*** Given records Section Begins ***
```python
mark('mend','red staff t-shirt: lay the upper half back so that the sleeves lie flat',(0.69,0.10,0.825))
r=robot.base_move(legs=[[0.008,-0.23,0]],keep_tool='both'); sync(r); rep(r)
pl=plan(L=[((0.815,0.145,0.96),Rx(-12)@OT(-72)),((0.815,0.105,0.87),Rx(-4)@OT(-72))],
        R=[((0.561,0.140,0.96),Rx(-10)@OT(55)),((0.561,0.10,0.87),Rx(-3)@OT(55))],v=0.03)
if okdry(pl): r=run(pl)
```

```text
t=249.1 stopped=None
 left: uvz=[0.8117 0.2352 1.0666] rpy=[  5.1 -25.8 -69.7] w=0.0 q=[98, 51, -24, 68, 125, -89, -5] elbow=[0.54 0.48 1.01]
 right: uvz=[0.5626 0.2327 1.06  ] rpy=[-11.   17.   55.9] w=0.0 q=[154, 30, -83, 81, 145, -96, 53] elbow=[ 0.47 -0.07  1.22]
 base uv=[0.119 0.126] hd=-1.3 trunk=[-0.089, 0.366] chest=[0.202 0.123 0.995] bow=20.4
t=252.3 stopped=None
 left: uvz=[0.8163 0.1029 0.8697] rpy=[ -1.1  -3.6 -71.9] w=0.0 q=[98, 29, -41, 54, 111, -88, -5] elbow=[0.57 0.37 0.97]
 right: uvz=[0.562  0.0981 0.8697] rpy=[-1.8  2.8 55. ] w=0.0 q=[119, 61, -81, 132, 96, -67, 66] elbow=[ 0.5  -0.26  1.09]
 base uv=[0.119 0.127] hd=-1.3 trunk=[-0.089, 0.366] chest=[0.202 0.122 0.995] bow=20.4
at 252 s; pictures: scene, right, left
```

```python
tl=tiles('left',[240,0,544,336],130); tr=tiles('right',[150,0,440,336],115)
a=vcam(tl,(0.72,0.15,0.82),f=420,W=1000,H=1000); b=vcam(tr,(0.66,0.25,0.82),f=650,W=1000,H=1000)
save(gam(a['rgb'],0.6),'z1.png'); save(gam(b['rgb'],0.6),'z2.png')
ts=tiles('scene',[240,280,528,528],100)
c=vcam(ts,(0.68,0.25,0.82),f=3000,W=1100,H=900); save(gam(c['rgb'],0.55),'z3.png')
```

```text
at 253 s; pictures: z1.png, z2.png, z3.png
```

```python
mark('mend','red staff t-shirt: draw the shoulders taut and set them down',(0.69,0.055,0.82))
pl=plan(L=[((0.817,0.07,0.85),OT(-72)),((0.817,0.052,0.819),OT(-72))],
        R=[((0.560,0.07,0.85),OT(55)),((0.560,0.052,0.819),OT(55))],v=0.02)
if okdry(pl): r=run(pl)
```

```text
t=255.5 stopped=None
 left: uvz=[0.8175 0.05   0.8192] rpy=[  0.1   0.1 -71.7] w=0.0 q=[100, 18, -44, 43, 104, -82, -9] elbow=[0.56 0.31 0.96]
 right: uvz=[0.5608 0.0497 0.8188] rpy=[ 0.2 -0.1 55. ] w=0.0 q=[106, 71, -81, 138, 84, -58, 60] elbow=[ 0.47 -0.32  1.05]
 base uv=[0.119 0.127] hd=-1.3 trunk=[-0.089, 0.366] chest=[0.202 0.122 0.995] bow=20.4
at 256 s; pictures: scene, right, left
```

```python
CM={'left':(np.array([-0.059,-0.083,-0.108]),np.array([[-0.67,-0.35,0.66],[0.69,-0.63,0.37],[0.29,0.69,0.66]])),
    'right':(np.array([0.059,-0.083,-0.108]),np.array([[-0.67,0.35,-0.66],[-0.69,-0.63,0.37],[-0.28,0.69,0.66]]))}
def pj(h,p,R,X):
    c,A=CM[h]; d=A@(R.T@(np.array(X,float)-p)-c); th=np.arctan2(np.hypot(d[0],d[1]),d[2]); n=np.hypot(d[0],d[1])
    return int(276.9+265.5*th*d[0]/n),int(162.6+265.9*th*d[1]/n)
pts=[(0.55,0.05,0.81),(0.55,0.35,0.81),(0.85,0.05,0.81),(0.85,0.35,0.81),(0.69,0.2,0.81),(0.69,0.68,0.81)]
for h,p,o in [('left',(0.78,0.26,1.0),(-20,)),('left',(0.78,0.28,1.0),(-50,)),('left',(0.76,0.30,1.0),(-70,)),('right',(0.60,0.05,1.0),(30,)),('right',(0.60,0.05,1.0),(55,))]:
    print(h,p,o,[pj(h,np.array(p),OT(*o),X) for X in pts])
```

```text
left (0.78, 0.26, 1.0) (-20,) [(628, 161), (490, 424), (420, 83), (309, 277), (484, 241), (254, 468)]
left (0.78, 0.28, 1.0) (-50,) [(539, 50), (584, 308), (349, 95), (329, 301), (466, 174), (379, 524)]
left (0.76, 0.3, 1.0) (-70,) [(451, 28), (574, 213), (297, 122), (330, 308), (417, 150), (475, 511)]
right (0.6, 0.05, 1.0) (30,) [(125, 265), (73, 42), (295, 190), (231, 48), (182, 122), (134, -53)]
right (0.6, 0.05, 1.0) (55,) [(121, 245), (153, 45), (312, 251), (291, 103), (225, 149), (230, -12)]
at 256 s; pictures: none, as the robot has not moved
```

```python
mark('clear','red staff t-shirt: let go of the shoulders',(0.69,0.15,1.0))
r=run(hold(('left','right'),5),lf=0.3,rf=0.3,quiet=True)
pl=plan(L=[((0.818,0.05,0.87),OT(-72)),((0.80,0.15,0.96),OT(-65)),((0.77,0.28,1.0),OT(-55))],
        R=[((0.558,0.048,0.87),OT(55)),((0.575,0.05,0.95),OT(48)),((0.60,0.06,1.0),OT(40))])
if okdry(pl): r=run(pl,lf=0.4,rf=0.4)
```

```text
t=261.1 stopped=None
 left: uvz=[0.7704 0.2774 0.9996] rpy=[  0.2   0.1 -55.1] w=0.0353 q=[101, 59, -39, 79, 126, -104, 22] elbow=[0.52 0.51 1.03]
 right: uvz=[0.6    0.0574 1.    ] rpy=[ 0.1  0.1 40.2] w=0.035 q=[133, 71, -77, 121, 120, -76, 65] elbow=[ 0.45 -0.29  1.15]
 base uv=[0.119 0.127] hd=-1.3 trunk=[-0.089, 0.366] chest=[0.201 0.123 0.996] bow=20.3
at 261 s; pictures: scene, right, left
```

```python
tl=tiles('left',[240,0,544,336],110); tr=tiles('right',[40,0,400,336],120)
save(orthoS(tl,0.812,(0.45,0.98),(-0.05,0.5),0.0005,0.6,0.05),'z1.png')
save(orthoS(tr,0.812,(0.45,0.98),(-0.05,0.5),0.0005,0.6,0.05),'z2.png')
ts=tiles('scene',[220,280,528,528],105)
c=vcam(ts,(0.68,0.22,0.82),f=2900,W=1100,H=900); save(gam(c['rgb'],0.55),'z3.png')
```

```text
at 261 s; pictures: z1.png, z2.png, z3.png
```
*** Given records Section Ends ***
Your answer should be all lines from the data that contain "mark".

mark('mend','red staff t-shirt: lay the upper half back so that the sleeves lie flat',(0.69,0.10,0.825))
mark('mend','red staff t-shirt: draw the shoulders taut and set them down',(0.69,0.055,0.82))
mark('clear','red staff t-shirt: let go of the shoulders',(0.69,0.15,1.0))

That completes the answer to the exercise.